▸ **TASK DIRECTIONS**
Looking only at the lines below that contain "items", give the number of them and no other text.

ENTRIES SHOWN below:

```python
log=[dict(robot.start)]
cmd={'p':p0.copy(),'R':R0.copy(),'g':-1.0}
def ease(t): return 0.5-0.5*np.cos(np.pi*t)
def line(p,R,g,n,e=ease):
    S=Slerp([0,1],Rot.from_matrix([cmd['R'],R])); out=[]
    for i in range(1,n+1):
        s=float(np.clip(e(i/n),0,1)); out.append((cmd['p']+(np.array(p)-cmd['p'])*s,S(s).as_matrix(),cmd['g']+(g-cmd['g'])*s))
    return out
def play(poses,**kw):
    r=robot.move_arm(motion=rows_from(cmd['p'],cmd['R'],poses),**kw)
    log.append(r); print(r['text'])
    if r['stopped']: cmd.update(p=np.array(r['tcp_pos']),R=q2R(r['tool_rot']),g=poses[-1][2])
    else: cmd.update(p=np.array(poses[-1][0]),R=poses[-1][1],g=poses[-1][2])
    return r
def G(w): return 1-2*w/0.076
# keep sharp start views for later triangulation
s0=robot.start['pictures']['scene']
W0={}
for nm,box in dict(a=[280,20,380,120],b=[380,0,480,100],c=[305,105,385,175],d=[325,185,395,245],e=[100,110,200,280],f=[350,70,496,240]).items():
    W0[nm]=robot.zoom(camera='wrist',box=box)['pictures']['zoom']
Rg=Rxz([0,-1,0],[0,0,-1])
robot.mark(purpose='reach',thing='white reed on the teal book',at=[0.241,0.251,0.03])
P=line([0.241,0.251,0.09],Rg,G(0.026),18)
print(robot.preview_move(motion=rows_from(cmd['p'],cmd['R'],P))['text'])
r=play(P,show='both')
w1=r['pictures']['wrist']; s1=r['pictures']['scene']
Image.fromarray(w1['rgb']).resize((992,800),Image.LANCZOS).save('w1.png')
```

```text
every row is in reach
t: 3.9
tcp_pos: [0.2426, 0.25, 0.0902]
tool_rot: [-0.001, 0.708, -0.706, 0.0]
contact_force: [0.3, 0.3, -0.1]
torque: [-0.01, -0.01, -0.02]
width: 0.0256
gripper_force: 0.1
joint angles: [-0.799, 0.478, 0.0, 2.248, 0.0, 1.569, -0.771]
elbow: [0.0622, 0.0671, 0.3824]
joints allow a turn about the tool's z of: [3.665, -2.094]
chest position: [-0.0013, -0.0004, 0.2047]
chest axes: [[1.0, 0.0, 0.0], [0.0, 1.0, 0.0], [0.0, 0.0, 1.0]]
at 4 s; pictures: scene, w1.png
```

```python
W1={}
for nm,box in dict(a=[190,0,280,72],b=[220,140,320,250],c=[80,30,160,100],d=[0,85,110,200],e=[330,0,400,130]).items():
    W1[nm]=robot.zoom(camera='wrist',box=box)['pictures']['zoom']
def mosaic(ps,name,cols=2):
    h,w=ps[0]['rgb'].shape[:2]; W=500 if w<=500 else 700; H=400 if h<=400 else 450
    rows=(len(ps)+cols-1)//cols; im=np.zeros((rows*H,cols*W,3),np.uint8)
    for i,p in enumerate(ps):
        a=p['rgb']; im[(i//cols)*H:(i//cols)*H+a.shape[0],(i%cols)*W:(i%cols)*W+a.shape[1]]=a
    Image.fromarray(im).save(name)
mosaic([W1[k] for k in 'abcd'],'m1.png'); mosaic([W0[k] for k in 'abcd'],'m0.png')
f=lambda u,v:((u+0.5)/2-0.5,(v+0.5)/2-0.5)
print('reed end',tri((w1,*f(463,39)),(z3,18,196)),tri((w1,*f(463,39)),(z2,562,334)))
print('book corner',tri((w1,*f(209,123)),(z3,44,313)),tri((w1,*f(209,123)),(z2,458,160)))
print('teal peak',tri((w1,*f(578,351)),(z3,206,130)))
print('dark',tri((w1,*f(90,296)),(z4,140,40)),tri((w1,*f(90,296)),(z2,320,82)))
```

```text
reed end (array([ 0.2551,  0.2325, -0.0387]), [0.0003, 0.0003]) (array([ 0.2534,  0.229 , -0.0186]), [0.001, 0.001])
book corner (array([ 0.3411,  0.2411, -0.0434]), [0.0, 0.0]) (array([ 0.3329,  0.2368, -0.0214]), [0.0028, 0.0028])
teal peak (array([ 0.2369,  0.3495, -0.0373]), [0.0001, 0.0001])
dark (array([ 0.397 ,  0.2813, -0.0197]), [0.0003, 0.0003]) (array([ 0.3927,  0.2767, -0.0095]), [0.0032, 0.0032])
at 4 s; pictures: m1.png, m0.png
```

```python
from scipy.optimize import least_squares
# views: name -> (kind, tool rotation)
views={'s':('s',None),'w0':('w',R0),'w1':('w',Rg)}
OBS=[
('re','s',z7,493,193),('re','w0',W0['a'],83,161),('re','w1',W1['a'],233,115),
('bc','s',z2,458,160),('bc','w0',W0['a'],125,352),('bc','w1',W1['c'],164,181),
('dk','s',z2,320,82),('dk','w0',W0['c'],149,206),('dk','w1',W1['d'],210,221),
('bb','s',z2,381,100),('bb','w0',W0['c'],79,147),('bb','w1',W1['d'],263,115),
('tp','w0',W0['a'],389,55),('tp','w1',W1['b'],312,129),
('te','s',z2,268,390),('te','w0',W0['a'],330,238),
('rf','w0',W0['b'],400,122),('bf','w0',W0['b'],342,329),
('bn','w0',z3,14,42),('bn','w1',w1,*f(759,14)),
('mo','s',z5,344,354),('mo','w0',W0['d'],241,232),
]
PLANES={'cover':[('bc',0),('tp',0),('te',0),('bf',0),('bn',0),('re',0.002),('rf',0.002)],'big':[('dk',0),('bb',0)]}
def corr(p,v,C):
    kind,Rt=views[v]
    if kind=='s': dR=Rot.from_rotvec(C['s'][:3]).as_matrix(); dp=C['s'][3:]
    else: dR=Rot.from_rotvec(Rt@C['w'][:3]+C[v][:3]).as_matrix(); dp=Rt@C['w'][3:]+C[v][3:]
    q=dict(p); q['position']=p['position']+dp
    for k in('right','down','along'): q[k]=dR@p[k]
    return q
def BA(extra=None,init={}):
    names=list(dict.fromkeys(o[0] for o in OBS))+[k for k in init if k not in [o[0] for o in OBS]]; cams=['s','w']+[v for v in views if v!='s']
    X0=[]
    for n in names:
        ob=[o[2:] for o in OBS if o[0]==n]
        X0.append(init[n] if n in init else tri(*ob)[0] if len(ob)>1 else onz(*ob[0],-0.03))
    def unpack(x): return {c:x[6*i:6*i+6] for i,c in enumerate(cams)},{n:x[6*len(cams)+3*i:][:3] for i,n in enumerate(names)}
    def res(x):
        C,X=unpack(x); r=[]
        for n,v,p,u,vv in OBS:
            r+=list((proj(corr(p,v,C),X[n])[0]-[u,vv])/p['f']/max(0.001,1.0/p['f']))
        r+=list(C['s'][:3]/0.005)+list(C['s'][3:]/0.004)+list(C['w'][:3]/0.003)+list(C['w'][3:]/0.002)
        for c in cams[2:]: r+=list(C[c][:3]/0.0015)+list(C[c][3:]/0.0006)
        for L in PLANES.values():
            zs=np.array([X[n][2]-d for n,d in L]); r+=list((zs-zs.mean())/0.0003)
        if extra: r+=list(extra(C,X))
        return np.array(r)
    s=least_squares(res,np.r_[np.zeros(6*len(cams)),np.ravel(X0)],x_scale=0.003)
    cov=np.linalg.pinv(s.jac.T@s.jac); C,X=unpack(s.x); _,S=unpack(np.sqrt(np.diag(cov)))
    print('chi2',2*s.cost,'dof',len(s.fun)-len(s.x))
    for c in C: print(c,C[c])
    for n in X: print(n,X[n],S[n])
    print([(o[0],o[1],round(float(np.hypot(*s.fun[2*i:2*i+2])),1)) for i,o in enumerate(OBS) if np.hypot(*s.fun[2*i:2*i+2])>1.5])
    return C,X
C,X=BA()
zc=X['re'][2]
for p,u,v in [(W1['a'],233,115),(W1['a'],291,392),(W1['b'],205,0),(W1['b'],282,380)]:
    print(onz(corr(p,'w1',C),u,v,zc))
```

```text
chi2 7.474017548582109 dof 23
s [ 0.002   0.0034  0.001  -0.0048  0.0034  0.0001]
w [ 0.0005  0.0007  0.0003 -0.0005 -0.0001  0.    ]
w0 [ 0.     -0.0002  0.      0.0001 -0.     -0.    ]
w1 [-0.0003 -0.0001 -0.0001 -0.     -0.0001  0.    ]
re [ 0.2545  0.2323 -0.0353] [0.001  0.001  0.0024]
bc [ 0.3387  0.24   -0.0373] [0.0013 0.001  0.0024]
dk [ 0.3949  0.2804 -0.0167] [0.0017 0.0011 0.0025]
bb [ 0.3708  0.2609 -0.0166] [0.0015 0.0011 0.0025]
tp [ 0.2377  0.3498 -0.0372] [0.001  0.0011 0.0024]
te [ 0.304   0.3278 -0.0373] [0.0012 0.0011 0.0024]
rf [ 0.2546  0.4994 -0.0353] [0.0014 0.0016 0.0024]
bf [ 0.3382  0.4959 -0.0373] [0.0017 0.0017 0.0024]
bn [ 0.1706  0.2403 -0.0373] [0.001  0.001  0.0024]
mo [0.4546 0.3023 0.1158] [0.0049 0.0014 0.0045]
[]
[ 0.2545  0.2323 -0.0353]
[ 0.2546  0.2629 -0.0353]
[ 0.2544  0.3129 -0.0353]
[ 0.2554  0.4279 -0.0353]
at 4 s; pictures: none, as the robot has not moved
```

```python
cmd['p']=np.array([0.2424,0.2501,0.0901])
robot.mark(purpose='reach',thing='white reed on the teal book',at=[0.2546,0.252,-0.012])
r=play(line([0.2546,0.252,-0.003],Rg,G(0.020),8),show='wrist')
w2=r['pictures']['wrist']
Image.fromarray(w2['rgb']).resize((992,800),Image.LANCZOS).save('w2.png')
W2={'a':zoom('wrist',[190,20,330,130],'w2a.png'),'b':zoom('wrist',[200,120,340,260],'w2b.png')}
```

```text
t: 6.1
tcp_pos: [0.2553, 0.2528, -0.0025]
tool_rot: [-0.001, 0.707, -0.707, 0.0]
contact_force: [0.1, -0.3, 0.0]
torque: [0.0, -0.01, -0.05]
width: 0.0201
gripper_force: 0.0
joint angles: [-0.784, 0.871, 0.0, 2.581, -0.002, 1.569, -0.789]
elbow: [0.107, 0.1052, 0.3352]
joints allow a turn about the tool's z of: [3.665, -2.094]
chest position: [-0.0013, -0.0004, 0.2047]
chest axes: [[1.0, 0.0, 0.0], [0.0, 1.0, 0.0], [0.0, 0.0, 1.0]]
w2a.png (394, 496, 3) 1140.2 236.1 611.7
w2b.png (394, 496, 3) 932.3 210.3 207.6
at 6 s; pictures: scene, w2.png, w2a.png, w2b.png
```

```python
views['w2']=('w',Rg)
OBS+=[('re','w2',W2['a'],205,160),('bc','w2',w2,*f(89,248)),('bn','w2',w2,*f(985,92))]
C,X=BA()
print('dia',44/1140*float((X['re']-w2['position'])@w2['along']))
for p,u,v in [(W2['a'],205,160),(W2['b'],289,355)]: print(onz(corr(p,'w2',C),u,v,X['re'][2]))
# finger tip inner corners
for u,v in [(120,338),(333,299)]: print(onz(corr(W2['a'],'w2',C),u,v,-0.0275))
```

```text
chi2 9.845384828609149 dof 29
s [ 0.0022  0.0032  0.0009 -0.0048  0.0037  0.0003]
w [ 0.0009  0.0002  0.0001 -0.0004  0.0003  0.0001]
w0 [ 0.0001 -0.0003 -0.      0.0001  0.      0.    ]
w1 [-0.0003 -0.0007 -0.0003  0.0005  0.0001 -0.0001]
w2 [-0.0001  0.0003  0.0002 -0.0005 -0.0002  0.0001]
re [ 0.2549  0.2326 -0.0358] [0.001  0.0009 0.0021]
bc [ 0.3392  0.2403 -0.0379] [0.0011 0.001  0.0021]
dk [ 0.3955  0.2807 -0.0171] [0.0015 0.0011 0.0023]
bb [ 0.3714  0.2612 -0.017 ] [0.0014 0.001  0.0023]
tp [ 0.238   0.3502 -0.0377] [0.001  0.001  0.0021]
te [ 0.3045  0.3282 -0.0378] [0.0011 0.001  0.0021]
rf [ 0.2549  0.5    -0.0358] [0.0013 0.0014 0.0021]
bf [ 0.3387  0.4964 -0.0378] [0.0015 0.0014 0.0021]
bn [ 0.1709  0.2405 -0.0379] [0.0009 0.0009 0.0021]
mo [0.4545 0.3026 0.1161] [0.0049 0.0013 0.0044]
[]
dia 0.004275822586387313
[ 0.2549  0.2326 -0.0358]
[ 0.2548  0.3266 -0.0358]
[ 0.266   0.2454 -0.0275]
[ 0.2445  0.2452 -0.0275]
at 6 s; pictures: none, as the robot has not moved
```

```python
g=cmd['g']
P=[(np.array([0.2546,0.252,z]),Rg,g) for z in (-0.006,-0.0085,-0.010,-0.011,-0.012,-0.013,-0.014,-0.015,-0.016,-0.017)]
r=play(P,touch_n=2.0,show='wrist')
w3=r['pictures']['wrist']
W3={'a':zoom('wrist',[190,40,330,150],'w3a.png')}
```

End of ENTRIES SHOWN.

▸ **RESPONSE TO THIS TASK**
2